Hey folks,

Today we will cover the very basics of lighting shaders. This will serve as the first stepping stone towards more complex lighting systems (normal mapping, PBR, shadows) so if any of that interests you, you’re in the right place!

First, I want to address some shaderless methods, so let’s dive in!

Shaderless Lighting

I’ve often seen people use a surface filled with an ambient light color like black and lights are radial gradients subtracted from the ambient color (bm_subtract). This is fine for fog-of-war, but I don’t like it for lighting. It makes color lights more difficult and doesn’t behave like real lighting.

Instead, for a simple shaderless solution, I’d suggest creating a lighting surface. You can clear this with your ambient light color and draw your lights with an additive blendmode. Then in the Draw GUI event, you can multiply this light surface with the application surface using blendmodes:

//Draw game without lighting
draw_surface(application_surface,0,0);

//Multiply by lighting colors
gpu_set_blendmode_ext(bm_dest_color,bm_zero);
draw_surface(surf_light,0,0);
gpu_set_blendmode(bm_normal);

This allows you easily to create colored lights with ambient lighting in a more physically accurate way. The only limitation here you can’t get light levels brighter than 1.0, but that’s where shaders come in handy! Now on to shader lighting.

Falloff

Every lighting system needs a good falloff to simulate attenuation.

Here we have three common falloff equations:

//Red inverse light (0.05 is the intensity)
float light_r = 0.05 / dist1;
//Or alternatively: 0.05 / (0.05+dist1);

//Green linear light (3.0 is the inverse of the radius)
float light_g = max(1.0 - dist2*3.0, 0.0);

//Blue squared light (2.0 is the inverse of the radius)
float light_b = pow(max(1.0 - dist3*2.0, 0.0), 2.0);

//Output to test the lights
gl_FragColor = vec4(light_r, light_g, light_b, 1.0);

All we need is the distance from the pixel to the light (dist1..3) to calculate the lightness level. You might be wondering which is the most physically accurate. Mathematically, in a 3D world, light attenuates with the inverse of the distance squared (so 1/d/d). This makes sense if you think about it. The surface area of a sphere expands with the square of the radius (4πr2). Note: Don’t forget to apply gamma correction! With a standard gamma of 2.2, 1/d is a good approximation (from pow(d,-2.0/GAMMA))!

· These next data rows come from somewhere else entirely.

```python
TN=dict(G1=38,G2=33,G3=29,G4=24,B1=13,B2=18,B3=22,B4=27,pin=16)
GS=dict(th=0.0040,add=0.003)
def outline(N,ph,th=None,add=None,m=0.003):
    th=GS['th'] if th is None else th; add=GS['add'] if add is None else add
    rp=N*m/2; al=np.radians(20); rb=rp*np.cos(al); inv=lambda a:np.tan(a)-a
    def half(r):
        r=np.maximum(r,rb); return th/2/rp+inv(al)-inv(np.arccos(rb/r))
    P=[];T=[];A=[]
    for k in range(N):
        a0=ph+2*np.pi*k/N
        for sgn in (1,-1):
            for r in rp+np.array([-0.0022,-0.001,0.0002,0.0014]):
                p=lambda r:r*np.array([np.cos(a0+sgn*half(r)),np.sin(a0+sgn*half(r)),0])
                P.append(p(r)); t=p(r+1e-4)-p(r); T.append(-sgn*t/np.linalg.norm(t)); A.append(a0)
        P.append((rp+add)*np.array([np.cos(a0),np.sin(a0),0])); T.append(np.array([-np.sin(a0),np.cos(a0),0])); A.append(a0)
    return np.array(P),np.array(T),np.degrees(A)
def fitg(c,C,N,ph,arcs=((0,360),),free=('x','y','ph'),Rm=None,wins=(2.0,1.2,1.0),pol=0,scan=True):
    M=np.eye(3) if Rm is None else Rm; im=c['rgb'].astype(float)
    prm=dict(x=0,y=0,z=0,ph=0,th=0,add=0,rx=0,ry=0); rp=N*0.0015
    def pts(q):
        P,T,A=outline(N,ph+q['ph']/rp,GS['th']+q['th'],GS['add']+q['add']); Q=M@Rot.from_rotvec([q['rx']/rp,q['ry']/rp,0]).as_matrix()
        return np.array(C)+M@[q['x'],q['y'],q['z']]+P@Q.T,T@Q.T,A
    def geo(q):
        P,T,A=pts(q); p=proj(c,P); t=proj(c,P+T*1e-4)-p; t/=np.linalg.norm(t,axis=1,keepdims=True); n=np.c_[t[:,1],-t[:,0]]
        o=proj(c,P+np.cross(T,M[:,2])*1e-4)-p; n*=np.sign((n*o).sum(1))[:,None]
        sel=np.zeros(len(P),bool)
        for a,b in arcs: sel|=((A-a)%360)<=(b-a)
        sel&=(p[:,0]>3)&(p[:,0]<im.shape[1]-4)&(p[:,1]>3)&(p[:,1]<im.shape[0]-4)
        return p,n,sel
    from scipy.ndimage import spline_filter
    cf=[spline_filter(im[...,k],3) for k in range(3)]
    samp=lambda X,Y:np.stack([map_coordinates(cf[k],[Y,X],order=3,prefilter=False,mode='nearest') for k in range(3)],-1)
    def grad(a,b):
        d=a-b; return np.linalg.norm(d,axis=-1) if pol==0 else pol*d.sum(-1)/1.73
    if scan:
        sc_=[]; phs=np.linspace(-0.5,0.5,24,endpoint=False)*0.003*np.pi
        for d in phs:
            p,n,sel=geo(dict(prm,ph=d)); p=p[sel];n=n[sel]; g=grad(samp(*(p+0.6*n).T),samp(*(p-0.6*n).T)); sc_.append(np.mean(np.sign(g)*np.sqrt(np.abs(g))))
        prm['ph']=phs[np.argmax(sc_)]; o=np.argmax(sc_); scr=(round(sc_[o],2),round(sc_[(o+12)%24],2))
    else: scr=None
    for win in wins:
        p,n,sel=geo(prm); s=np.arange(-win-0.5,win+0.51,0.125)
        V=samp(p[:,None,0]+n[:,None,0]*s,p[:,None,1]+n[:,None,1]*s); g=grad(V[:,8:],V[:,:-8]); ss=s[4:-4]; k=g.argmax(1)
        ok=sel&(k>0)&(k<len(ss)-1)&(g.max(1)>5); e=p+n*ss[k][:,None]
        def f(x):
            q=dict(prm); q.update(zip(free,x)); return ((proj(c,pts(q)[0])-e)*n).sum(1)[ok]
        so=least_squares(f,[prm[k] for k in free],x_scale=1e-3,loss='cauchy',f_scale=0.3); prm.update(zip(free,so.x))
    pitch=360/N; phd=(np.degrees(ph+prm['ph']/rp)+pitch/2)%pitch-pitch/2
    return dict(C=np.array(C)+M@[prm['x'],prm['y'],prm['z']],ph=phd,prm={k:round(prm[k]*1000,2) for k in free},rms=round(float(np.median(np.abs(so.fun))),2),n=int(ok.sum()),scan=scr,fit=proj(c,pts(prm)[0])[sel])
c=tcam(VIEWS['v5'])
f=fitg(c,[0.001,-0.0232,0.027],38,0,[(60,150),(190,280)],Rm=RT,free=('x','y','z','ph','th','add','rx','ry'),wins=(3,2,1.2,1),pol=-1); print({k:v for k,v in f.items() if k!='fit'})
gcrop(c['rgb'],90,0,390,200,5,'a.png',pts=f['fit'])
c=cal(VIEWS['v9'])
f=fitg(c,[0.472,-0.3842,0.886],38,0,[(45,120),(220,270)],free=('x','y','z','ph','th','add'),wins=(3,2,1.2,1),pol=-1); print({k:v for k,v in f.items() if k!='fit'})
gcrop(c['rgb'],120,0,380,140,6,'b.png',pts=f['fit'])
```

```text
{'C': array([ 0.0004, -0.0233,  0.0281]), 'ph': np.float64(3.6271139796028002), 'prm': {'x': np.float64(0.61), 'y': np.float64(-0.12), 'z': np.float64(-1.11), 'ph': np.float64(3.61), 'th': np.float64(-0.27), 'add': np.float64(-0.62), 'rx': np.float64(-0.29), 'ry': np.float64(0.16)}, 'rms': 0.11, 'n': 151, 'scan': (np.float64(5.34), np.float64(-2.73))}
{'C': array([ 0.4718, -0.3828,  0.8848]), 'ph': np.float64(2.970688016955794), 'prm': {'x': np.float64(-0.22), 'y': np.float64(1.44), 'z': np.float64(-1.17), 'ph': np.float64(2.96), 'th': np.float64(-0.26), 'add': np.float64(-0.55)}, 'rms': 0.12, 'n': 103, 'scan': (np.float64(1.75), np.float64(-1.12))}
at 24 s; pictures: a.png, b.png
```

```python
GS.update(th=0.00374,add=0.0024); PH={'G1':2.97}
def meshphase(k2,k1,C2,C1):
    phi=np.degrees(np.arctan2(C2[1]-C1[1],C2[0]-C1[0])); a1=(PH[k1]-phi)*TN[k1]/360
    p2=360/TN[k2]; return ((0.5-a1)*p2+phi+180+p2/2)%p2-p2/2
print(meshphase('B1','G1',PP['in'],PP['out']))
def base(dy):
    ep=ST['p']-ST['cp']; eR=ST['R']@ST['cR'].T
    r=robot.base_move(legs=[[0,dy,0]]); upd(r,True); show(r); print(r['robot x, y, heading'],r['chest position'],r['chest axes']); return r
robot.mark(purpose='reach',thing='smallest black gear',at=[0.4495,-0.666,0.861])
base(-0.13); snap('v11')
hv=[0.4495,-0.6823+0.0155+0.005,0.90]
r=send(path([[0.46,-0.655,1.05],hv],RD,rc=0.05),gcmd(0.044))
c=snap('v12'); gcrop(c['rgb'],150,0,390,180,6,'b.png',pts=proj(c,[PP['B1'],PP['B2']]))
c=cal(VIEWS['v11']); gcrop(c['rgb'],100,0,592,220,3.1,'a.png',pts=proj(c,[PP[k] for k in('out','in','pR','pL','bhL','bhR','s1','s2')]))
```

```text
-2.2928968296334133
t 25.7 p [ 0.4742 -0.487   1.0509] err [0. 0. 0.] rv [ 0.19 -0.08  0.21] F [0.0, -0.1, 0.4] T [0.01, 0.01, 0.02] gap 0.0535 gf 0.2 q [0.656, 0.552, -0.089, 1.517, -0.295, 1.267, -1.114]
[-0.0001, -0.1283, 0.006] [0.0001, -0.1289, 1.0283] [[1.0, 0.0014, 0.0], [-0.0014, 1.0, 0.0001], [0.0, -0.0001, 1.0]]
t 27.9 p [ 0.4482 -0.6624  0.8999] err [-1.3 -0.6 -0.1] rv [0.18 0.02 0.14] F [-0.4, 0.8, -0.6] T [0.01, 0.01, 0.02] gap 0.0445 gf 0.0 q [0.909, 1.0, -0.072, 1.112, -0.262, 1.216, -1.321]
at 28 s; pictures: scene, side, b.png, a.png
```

So what falloff function should you use in a 2D game? Generally, I’d advise the squared light (please don’t use linear, it’s ugly), but ultimately I think the choice is a matter of personal taste. 2D is already a compromise in terms of physical accuracy, so why not just pick the one that looks best to you? Some falloff equations can also double as bloom or light in a fog!

Fun fact: these falloff functions also work well with Signed Distance Fields for area lights (but avoid convex shapes)!

Multiple Lights

So what about multiple lights? There’s two main methods to consider:

• Forward Rendering: This is when you loop through an array of lights in the fragment shader, adding the lights together before blending with the scene. This is simpler to set up and more precise with blending, but you’re limited by GPU bandwidth. If you’re using a uniform array for light positions, radii and color, you probably want to cap the lights to around 32.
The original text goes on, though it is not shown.